As this started to become my daily ritual for two years, I began to grow into my body. As a 16 year old, I was 6'2" and pushing 210lbs. For being only sixteen, I was a physical specimen. I had become one of the started Defensive Ends on my Fossil Ridge and was tied for the sack lead in the Colorado 5A division. Things seemed to be going great. I finished the year as one of the leading sack artists in the entire league and was starting to garner interest from big school. I often would see men sitting in the stands with the patches of Alabama, Clemson, USC and Miami. These men were here to watch a sixteen year old play football. Seemed a little silly for me but that didn't stop my heart from pounding every time I took the field.

But one day these visits stopped. Everything came crashing down again.

The day was October 9th, 2015. We were playing #1 Pomona High School. I had been on fire for the entire game. I had two sacks and 3 rushes on the opposing quarterback, Erik Ouellette. Man I hated Ouellette, I had played against him in the previous season and he was a fast son of a bitch. He knew how to use his feet and avoid pressure better than any other high school player I had ever faced. His crooked smile before every play just lit my fuse and I wanted to get this kid more than I wanted anything in my life.

We had backed Pomona back up to their own 12 yard line and it was 3rd and 18. They knew they needed to convert this to keep the pressure on us during the game. I knew i had to stop them at any cost. As the ball flew with it's tight spiral back to Ouellette - I had read the snap count perfectly and was rounding their behemoth 18 year old tackle. That's when I felt it. POP! And my lights went out from the pain. The next thing I know is waking up with the most intense pain of my life in my right ankle. I reached down and I couldn't even touch the ankle. The stadium was quiet and everyone around me looked concenred - even Ouellette.
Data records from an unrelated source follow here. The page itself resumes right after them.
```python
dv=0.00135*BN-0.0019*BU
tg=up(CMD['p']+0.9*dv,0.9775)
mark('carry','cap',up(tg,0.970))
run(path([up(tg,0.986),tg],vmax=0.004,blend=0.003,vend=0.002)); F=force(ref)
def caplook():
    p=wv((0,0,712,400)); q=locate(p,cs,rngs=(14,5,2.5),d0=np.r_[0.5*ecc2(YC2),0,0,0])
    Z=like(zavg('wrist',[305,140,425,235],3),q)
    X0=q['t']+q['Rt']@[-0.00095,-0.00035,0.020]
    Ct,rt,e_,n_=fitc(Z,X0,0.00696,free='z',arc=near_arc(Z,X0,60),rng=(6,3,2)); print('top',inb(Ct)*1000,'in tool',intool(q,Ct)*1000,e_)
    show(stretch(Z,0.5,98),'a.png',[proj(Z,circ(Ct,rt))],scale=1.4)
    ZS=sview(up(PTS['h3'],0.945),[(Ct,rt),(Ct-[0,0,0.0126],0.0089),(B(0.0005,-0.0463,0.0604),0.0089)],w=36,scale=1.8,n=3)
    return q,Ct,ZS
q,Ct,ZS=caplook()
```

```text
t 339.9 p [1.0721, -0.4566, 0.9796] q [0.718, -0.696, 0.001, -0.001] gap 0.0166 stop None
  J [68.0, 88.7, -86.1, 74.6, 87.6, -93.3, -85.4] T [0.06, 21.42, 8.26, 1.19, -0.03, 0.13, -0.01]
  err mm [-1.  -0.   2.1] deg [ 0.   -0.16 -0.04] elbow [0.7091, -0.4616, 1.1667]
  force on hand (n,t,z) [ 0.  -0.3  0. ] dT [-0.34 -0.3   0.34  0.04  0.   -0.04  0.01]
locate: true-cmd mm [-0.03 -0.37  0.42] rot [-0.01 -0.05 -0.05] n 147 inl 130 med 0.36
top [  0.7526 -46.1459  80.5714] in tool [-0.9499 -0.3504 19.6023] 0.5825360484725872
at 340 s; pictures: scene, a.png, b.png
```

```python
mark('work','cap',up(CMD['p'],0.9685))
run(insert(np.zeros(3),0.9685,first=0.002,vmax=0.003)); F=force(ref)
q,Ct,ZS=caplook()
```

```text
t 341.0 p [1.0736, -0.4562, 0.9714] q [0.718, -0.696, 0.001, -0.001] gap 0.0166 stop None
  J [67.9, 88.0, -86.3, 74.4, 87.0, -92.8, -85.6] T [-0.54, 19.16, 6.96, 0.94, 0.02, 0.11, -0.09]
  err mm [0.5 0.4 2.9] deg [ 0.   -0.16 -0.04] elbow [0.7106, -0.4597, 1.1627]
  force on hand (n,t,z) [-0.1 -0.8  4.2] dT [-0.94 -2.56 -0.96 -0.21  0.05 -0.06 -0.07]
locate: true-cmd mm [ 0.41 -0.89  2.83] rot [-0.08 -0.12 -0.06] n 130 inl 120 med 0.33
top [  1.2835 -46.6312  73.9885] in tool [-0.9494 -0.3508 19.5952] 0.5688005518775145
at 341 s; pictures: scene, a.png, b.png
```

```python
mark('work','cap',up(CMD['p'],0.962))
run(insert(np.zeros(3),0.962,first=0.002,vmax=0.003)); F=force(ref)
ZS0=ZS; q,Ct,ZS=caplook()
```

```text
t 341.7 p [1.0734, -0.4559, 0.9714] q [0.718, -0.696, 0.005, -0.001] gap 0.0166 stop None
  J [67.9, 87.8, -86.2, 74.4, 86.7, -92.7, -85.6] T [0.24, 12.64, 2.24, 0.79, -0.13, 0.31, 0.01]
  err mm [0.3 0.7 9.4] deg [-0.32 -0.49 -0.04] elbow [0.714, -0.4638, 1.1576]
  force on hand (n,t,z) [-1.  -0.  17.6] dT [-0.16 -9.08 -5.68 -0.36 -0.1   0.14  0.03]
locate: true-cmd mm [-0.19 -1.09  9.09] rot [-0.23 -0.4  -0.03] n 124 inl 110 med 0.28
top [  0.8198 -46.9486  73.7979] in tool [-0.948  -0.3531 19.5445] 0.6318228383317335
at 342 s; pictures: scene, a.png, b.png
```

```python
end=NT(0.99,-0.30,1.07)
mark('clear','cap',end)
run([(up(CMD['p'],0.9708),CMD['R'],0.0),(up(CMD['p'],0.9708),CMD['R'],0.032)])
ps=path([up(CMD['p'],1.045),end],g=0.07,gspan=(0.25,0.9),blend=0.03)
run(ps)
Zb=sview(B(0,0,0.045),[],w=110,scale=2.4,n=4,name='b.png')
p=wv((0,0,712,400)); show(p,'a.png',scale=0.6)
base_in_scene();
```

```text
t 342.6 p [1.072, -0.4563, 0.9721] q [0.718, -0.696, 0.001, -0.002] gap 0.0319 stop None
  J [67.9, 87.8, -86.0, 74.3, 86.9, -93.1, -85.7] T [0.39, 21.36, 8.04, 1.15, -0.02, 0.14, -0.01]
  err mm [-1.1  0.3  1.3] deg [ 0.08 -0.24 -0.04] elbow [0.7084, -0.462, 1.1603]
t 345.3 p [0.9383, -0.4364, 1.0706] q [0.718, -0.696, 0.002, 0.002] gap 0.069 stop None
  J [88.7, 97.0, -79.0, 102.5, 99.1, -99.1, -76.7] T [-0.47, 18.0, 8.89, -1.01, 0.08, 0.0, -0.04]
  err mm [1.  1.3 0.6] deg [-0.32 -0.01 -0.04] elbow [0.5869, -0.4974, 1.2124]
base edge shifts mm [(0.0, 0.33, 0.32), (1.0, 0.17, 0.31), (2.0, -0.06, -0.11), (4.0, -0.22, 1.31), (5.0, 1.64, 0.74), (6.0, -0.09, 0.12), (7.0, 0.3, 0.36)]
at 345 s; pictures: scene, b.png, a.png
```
This was the day that the visits stopped.

What I heard from the doctor later that day seemed like a death sentence to my football career. I never knew if I would become a pro player but I did dream. I was told that I had ruptured my posterior tibial tendon and that I needed surgery. The doctor's prognosis was that I would most likely be able to walk again but it was unlikely that I would be able to play football again. And even if I would - it would never be at the level I once did. For all intents and purposes, my football career was over. The doctors said that the surgery went smoothly and everything would be fine for me, at least in terms of walking. But what they didn't know was that Wyatt Fulton wasn't the type of person to take whatever they said as the law. Wyatt Fulton knew that the only one he could trust was himself. After about 9 months of letting my ankle slowly heal, I was ready to get some work done. Rehabbing my ankle was one hell of an experience. I fell many times and the pain many nights was unbearable. But I kept telling myself that if I ever wanted to play college football, I would need to go above and beyond.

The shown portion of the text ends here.